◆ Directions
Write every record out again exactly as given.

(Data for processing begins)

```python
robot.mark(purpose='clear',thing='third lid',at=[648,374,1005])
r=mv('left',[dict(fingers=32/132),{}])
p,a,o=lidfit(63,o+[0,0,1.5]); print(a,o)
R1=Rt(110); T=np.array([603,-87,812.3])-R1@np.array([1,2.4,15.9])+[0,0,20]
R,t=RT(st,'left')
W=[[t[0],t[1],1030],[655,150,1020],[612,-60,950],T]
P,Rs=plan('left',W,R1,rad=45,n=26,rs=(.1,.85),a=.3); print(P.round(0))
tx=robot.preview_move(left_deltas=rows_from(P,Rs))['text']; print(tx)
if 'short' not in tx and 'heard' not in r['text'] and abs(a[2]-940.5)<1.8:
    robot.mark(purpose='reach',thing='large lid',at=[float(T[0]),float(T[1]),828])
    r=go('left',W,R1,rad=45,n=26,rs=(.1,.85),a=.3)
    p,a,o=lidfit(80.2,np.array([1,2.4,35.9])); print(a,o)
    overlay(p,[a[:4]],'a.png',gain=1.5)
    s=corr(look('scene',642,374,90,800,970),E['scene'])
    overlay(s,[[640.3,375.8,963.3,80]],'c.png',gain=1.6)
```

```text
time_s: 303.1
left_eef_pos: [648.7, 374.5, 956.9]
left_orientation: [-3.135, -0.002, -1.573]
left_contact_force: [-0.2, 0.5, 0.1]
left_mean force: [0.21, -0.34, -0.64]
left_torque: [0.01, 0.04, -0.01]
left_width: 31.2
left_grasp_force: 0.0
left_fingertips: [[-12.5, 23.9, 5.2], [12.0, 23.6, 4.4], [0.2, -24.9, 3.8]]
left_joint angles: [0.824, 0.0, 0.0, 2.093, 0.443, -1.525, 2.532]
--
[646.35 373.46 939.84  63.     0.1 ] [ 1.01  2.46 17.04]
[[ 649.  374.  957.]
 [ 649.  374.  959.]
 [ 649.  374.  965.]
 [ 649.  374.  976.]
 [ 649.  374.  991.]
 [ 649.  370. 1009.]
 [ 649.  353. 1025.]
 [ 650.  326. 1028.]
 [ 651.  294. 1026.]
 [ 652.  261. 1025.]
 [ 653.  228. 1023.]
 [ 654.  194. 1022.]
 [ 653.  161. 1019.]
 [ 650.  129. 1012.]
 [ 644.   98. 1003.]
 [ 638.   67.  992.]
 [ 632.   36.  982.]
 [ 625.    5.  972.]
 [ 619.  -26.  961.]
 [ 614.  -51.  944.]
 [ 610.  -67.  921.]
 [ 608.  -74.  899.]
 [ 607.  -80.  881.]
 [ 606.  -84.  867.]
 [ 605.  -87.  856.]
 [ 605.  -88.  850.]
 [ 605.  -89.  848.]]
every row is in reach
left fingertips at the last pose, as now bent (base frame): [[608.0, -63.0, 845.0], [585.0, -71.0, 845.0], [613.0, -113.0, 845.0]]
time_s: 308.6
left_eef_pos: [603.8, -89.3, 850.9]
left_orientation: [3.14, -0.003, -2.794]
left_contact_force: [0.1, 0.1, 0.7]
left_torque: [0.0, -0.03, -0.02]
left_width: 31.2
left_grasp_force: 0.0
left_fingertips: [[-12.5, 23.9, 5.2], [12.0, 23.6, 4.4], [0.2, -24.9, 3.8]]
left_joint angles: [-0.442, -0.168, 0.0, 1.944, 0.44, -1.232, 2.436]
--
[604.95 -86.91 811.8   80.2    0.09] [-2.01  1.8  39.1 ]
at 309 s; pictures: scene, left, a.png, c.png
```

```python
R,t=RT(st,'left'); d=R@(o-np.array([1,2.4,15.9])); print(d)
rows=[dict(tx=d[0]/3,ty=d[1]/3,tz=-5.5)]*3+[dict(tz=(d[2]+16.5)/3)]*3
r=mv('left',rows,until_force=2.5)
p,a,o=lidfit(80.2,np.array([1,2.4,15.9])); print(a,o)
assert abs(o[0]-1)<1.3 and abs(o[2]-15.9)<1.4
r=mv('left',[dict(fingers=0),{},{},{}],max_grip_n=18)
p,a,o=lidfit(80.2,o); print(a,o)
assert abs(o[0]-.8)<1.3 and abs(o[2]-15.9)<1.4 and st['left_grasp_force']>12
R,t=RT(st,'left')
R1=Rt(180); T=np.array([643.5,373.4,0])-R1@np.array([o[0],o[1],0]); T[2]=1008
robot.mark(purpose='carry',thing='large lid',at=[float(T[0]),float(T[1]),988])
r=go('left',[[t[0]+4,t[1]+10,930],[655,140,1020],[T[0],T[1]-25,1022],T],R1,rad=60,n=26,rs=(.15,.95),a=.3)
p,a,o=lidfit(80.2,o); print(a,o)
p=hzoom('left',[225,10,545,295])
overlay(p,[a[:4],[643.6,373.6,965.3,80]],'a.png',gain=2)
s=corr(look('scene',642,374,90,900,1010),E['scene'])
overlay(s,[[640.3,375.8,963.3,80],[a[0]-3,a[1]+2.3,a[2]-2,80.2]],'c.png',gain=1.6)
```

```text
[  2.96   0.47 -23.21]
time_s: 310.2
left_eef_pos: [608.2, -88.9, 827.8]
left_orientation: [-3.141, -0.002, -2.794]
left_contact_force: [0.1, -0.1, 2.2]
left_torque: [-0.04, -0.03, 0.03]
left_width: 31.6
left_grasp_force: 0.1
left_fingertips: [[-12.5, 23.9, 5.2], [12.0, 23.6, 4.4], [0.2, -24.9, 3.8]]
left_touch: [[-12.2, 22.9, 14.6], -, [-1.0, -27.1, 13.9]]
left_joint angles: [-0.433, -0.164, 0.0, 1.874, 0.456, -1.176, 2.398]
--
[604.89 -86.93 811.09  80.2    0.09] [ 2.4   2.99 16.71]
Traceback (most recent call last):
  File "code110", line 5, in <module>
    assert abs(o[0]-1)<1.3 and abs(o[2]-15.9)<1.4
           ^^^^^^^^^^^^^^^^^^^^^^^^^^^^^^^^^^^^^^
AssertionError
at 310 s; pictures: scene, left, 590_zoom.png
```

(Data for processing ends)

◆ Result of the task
```python
robot.mark(purpose='clear',thing='third lid',at=[648,374,1005])
r=mv('left',[dict(fingers=32/132),{}])
p,a,o=lidfit(63,o+[0,0,1.5]); print(a,o)
R1=Rt(110); T=np.array([603,-87,812.3])-R1@np.array([1,2.4,15.9])+[0,0,20]
R,t=RT(st,'left')
W=[[t[0],t[1],1030],[655,150,1020],[612,-60,950],T]
P,Rs=plan('left',W,R1,rad=45,n=26,rs=(.1,.85),a=.3); print(P.round(0))
tx=robot.preview_move(left_deltas=rows_from(P,Rs))['text']; print(tx)
if 'short' not in tx and 'heard' not in r['text'] and abs(a[2]-940.5)<1.8:
    robot.mark(purpose='reach',thing='large lid',at=[float(T[0]),float(T[1]),828])
    r=go('left',W,R1,rad=45,n=26,rs=(.1,.85),a=.3)
    p,a,o=lidfit(80.2,np.array([1,2.4,35.9])); print(a,o)
    overlay(p,[a[:4]],'a.png',gain=1.5)
    s=corr(look('scene',642,374,90,800,970),E['scene'])
    overlay(s,[[640.3,375.8,963.3,80]],'c.png',gain=1.6)
```

```text
time_s: 303.1
left_eef_pos: [648.7, 374.5, 956.9]
left_orientation: [-3.135, -0.002, -1.573]
left_contact_force: [-0.2, 0.5, 0.1]
left_mean force: [0.21, -0.34, -0.64]
left_torque: [0.01, 0.04, -0.01]
left_width: 31.2
left_grasp_force: 0.0
left_fingertips: [[-12.5, 23.9, 5.2], [12.0, 23.6, 4.4], [0.2, -24.9, 3.8]]
left_joint angles: [0.824, 0.0, 0.0, 2.093, 0.443, -1.525, 2.532]
--
[646.35 373.46 939.84  63.     0.1 ] [ 1.01  2.46 17.04]
[[ 649.  374.  957.]
 [ 649.  374.  959.]
 [ 649.  374.  965.]
 [ 649.  374.  976.]
 [ 649.  374.  991.]
 [ 649.  370. 1009.]
 [ 649.  353. 1025.]
 [ 650.  326. 1028.]
 [ 651.  294. 1026.]
 [ 652.  261. 1025.]
 [ 653.  228. 1023.]
 [ 654.  194. 1022.]
 [ 653.  161. 1019.]
 [ 650.  129. 1012.]
 [ 644.   98. 1003.]
 [ 638.   67.  992.]
 [ 632.   36.  982.]
 [ 625.    5.  972.]
 [ 619.  -26.  961.]
 [ 614.  -51.  944.]
 [ 610.  -67.  921.]
 [ 608.  -74.  899.]
 [ 607.  -80.  881.]
 [ 606.  -84.  867.]
 [ 605.  -87.  856.]
 [ 605.  -88.  850.]
 [ 605.  -89.  848.]]
every row is in reach
left fingertips at the last pose, as now bent (base frame): [[608.0, -63.0, 845.0], [585.0, -71.0, 845.0], [613.0, -113.0, 845.0]]
time_s: 308.6
left_eef_pos: [603.8, -89.3, 850.9]
left_orientation: [3.14, -0.003, -2.794]
left_contact_force: [0.1, 0.1, 0.7]
left_torque: [0.0, -0.03, -0.02]
left_width: 31.2
left_grasp_force: 0.0
left_fingertips: [[-12.5, 23.9, 5.2], [12.0, 23.6, 4.4], [0.2, -24.9, 3.8]]
left_joint angles: [-0.442, -0.168, 0.0, 1.944, 0.44, -1.232, 2.436]
--
[604.95 -86.91 811.8   80.2    0.09] [-2.01  1.8  39.1 ]
at 309 s; pictures: scene, left, a.png, c.png
```

```python
R,t=RT(st,'left'); d=R@(o-np.array([1,2.4,15.9])); print(d)
rows=[dict(tx=d[0]/3,ty=d[1]/3,tz=-5.5)]*3+[dict(tz=(d[2]+16.5)/3)]*3
r=mv('left',rows,until_force=2.5)
p,a,o=lidfit(80.2,np.array([1,2.4,15.9])); print(a,o)
assert abs(o[0]-1)<1.3 and abs(o[2]-15.9)<1.4
r=mv('left',[dict(fingers=0),{},{},{}],max_grip_n=18)
p,a,o=lidfit(80.2,o); print(a,o)
assert abs(o[0]-.8)<1.3 and abs(o[2]-15.9)<1.4 and st['left_grasp_force']>12
R,t=RT(st,'left')
R1=Rt(180); T=np.array([643.5,373.4,0])-R1@np.array([o[0],o[1],0]); T[2]=1008
robot.mark(purpose='carry',thing='large lid',at=[float(T[0]),float(T[1]),988])
r=go('left',[[t[0]+4,t[1]+10,930],[655,140,1020],[T[0],T[1]-25,1022],T],R1,rad=60,n=26,rs=(.15,.95),a=.3)
p,a,o=lidfit(80.2,o); print(a,o)
p=hzoom('left',[225,10,545,295])
overlay(p,[a[:4],[643.6,373.6,965.3,80]],'a.png',gain=2)
s=corr(look('scene',642,374,90,900,1010),E['scene'])
overlay(s,[[640.3,375.8,963.3,80],[a[0]-3,a[1]+2.3,a[2]-2,80.2]],'c.png',gain=1.6)
```

```text
[  2.96   0.47 -23.21]
time_s: 310.2
left_eef_pos: [608.2, -88.9, 827.8]
left_orientation: [-3.141, -0.002, -2.794]
left_contact_force: [0.1, -0.1, 2.2]
left_torque: [-0.04, -0.03, 0.03]
left_width: 31.6
left_grasp_force: 0.1
left_fingertips: [[-12.5, 23.9, 5.2], [12.0, 23.6, 4.4], [0.2, -24.9, 3.8]]
left_touch: [[-12.2, 22.9, 14.6], -, [-1.0, -27.1, 13.9]]
left_joint angles: [-0.433, -0.164, 0.0, 1.874, 0.456, -1.176, 2.398]
--
[604.89 -86.93 811.09  80.2    0.09] [ 2.4   2.99 16.71]
Traceback (most recent call last):
  File "code110", line 5, in <module>
    assert abs(o[0]-1)<1.3 and abs(o[2]-15.9)<1.4
           ^^^^^^^^^^^^^^^^^^^^^^^^^^^^^^^^^^^^^^
AssertionError
at 310 s; pictures: scene, left, 590_zoom.png
```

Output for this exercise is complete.